I hear footsteps going towards the basement door upstairs. I sit up as the door opens, the fuzz is gone by the time the footsteps come down the stairs. I bring my hands to my face to feel tears rolling down my cheek and dripping from my nose. I turn my head to hide my face, my heart beat pounds in my ears.

She had red hair, textbook red head. She made me want to burn at the stake. She didn’t say anything as she walked up behind me, my back still turned and my hands scrambling to hide the mess of my face. A pale and pasty hand eased its way onto my shoulder. I felt the futon sink a little deeper to my right.

I didn’t want to turn my head, not at all, but I did it anyways. I wanted to show her, like someone shows a dog the puddle of piss on the floor that it was responsible for. I started crying again without a sound. I told her I was done with her, she was always one to speak physically.

I didn’t try and hide the tears or the blood on my face when I walked up from that futon. I wanted her father to know who he kept in that basement. I sat on a rock in the front yard and called my mother to have her pick me up. I picked up a half smoked cigarette and looked behind me with it hanging out of my mouth. In the front window of the house, a man with a great big red beard scratched his head and walked to the door next to him. He came outside in a robe and slippers and sat next to me.
He took the cigarette from my lips and said, “I started smoking when I was thirteen too,” now fumbling through his pockets, “better quit now.”

He pulled out a half full pack of cigarettes and slowly placed one in his mouth, then holding the pack out to me. I fingered one out and put it in my mouth, holding it like a drumstick.
He handed me his lighter, and while I was taking my first drag off of my tenth cigarette, he said, “Stat out of trouble, I like you.”

The air in my car was stale, the heat blowing in my face made my throat sore.
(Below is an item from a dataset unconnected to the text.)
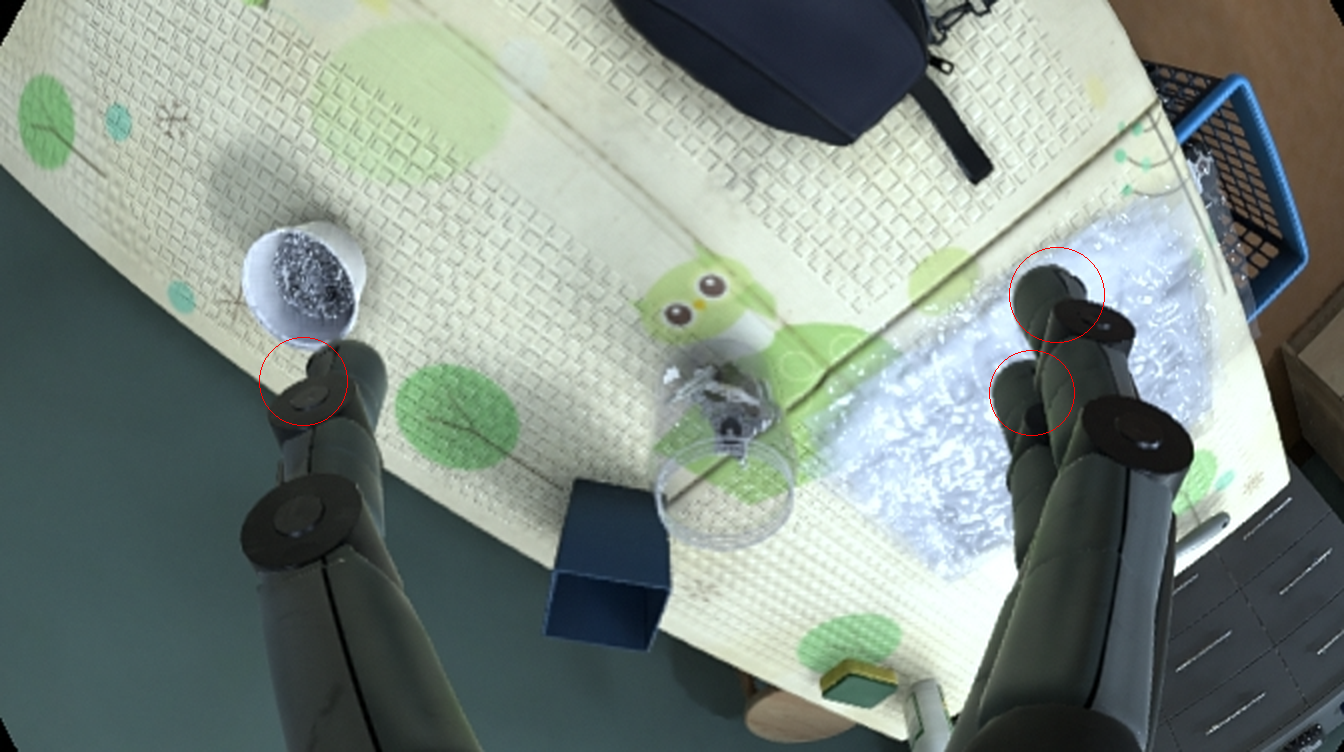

This girl next to me was crying behind a curtain of blonde hair. I looked forward, off at her house, an off-white tower sticking out of a dirt yard. She kept giving me reasons why I was different, reasons I already knew. I let the fuse burn.

Wes.

Please.

I’m sorry.

I said I’m sorry.

Didn’t you hear.

You make me feel.

There’s no one like you.

 

I started to cry and pounded my leg with a closed fist. Everything was trying to squeeze out me not like toothpaste, but a ballon being blown up by a young kid, too young to know when to stop.

I dug my nails into my leg and said, “get the fuck out of my car.”

Three weeks before this day, after I had to explain my humanity, I was told by her that she was sociopathic. A week after that, we split. Three days after that, she forced herself onto me while I was driving her home from work. So now we’re here. In the previous months, I had been torn away from friends, my family, my job. Again, I was stripped of skin and left bare on the rocks.

I drove away after she got out of the car thinking I would chase after her. I left a perfect semi circle in the mud and sped off on the road. It was then that I started crying. Slamming the steering wheel over and over, I kept yelling that I did it, that I was free.

I know what I know. I know the shit I dealt with. That’s all that matters to me. The shit. I can smell it and I’m sorry if you can too.